Pagliaro aveva chiesto un risarcimento danni di mezzo miliardo di lire, ad un giornale d’inchiesta nato da appena un anno, messo su con i soldi ricevuti come regalo di nozze dai parenti. Il sogno ha rischiato di naufragare, perché la richiesta spropositata e i capi d’imputazione fantasiosi avevano un chiaro intento intimidatorio. Ma nel tempo il gruppo di giovani colleghi che condividevano il progetto di un giornale d’inchiesta indipendente, senza finanziamenti pubblici né di partito, si è ingrossato. Quest’anno l’impresa editoriale compie dieci anni, non abbiamo mai smesso di fare inchieste e anzi è aumentato il loro peso, con la nostra crescita professionale e la capacità di indagare e scavare. E’ nata una cooperativa di giornalisti, che è anche l’editore del Tacco, a maggioranza femminile. Condividiamo idee e sogni. La deontologia professionale la nostra barra di navigazione, la Costituzione italiana il nostro piano editoriale”.

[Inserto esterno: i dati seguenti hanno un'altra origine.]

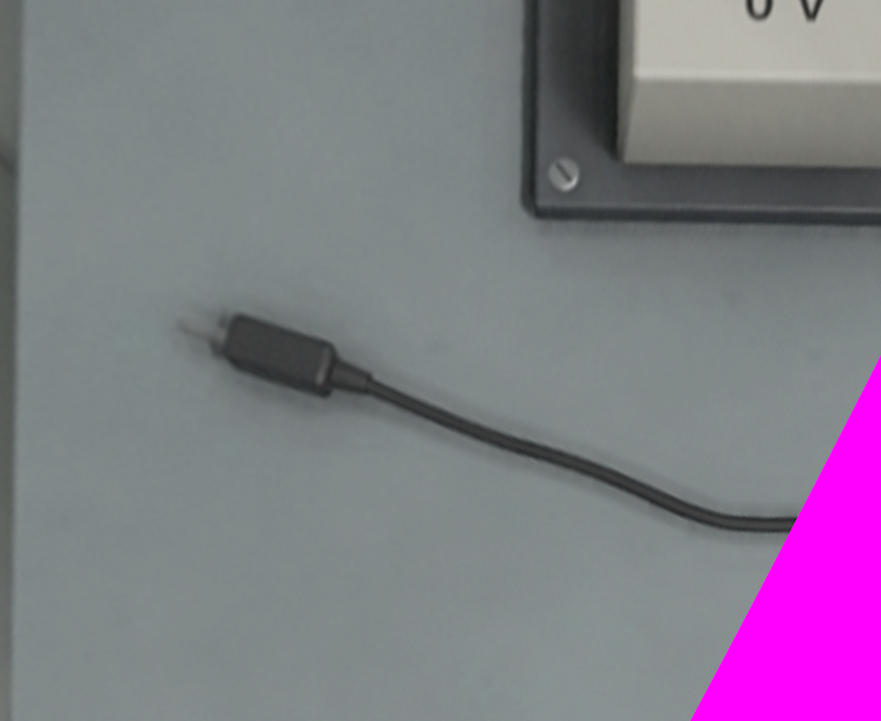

L’Associazione della Stampa di Puglia ha espresso “soddisfazione per la sentenza con cui il tribunale di Lecce, dopo sette anni, ha assolto la collega Marilù Mastrogiovanni, direttrice del Tacco d’Italia, dall’accusa di diffamazione a mezzo stampa, rigettando anche la richiesta di risarcimento danni, presentata dall’editore Paolo Pagliaro. A giudizio del sindacato dei giornalisti, è significativo che i giudici del Tribunale di Lecce abbiano riconosciuto alla cronista l’esimente del diritto di cronaca. In questa vicenda, infatti, – dice Assostampa in una nota – la collega Mastrogiovanni ha fatto soltanto il proprio dovere di cronista, raccontando fatti di indiscusso interesse pubblico ed evidenziando violazioni delle norme sulla sicurezza del lavoro e sugli obblighi di contribuzione volontaria. Situazioni purtroppo ancora diffuse, anche in aziende editoriali del Salento, come peraltro denunciato di recente da colleghi giornalisti salentini e da questa Associazione”.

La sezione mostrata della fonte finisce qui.